El sínodo del cambio
LA EXPECTACIÓN que había despertado el sínodo extraordinario de la Iglesia católica, a 20 años del Concilio Vaticano II, se ha saldado con un documento en el que cualquiera puede rastrear tanto palabras de homenaje para aquella efeméride como conceptos y terminología que abdican de aquella orientación. El lenguaje eclesial ha permitido no pocas veces estas sutilezas, que encuentran su amparo en los misterios de la fe. Con todo, es fácil deducir, por lo sucedido a lo largo de este sínodo y por la misma espiritualidad que el papa Juan Pablo II ha venido mostrando en sus predicaciones romanas y viajeras, que las aportaciones más osadas del Vaticano II son las que con más interés se ha tratado de sofocar. Los reparos, en efecto, a aquel concilio de hace dos décadas son de tal envergadura que si ciertamente no se ha pasado a la tesis más conservadora del cardenal Ratzinger, el aperturismo católico ha entornado sus puertas. El profetismo, propio del Vaticano II, que había afrontado los signos de los tiempos no en clave de oposición o de defensa, sino de diálogo y de participación con los hombres del propio tiempo, creyentes o no, pero sujetos de esperanzas y angustias comunes, ha cedido ante una concepción más sacralizada y seguramente más hierática de la Iglesia. En lugar de la llamada teología de la liberación, la teología de la cruz; en lugar de correr con los riesgos de acercarse a la vida del mundo y su inmanencia, la invocación a la sacralidad y a la trascendencia. En este sentido, el sínodo ha corregido al concilio allí donde afirma que lo ha "perfeccionado": Se ha olvidado, por ejemplo, en la relación final, el segundo capítulo del importante documento conciliar Lumen gentium, sobre la Iglesia como "pueblo de Dios", que subrayaba, por vez primera en la historia, que el pueblo de Dios -es decir, la realidad no jerárquica de la Iglesia- era también "sujeto activo", y no sólo "objeto pasivo", de gracia. En contraposición, el sínodo enaltece el concepto de Iglesia misterio y realza el papel del poder como depositario de lo sagrado.
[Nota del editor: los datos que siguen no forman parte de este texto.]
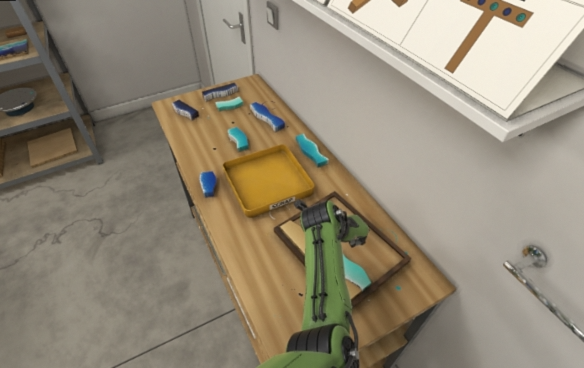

Ante esta orientación se entiende mal -aunque desde una perspectiva laica, claro está- que las llamadas Iglesias locales llegadas al sínodo con el ardor de defender los presupuestos del Vaticano II, cuyos frutos, sobre todo en los países del Tercer Mundo, habían elogiado reiteradamente, votaran casi por unanimidad un documento final impregnado de una teología más bien pesimista. Sin embargo, cierto es también que, frente a la visión extrema del cardenal Ratzinger o del arzobispo de París, Lustiger, aún recogiendo lo sustantivo de sus tesis, el texto final -tras ser redactado tres veces- puede considerarse un adelanto. Por otro lado, no debe desdeñarse tampoco la capacidad con que la Santa Sede, sin dar la sensación de violentar las conciencias, preparó cuidadosamente el desarrollo del encuentro.
Quizá al final incluso los obispos más abiertos hayan estimado suficiente -ante los temibles pronósticos de las vísperas- el hecho de que el concilio haya sido defendido sustancialmente y que, aun con matices, los temas más debatidos, desde el problema del ensanchamiento de la colegialidad para compensar el centralismo romano a la necesidad de insertar el Evangelio en diversas culturas sin llegar a condenarlas, hayan sido recogidos en el texto.
Por su parte, el papa Wojtyla ha podido mostrarse a la vez muy satisfecho. Con el sínodo se ha llevado a cabo una importante operación de recuperación de la parte más conservadora de los textos conciliares, y ha quedado además decidido que desde el Vaticano se confeccionará -y esto puede considerarse una victoria de Ratzinger- un catecismo único como pauta y criterio para los posibles catecismos nacionales.
Finalmente, el haber silenciado a la Iglesia como pueblo de Dios y haber desempolvado a la Iglesia como entidad misterio permite ahora a la alta jerarquía implantar poco a poco, si no una nueva catequesis, sí un nuevo clima eclesial. Un clima más bien de aprensión a que la Iglesia, en contacto con el mundo, pueda perder su identidad, que su entrega a los pobres pueda significar un contagio marxista y que una visión positiva de las realidades terrenas la lleve a disminuir su mirada vocacional hacia el más allá. La alusión al demonio como "príncipe de este mundo" y al "misterio de iniquidad", los cuales, dice el documento, "actúan con espíritu hostil hacia la Iglesia", dan muestra de las nuevas reservas de la Iglesia ante el mundo moderno.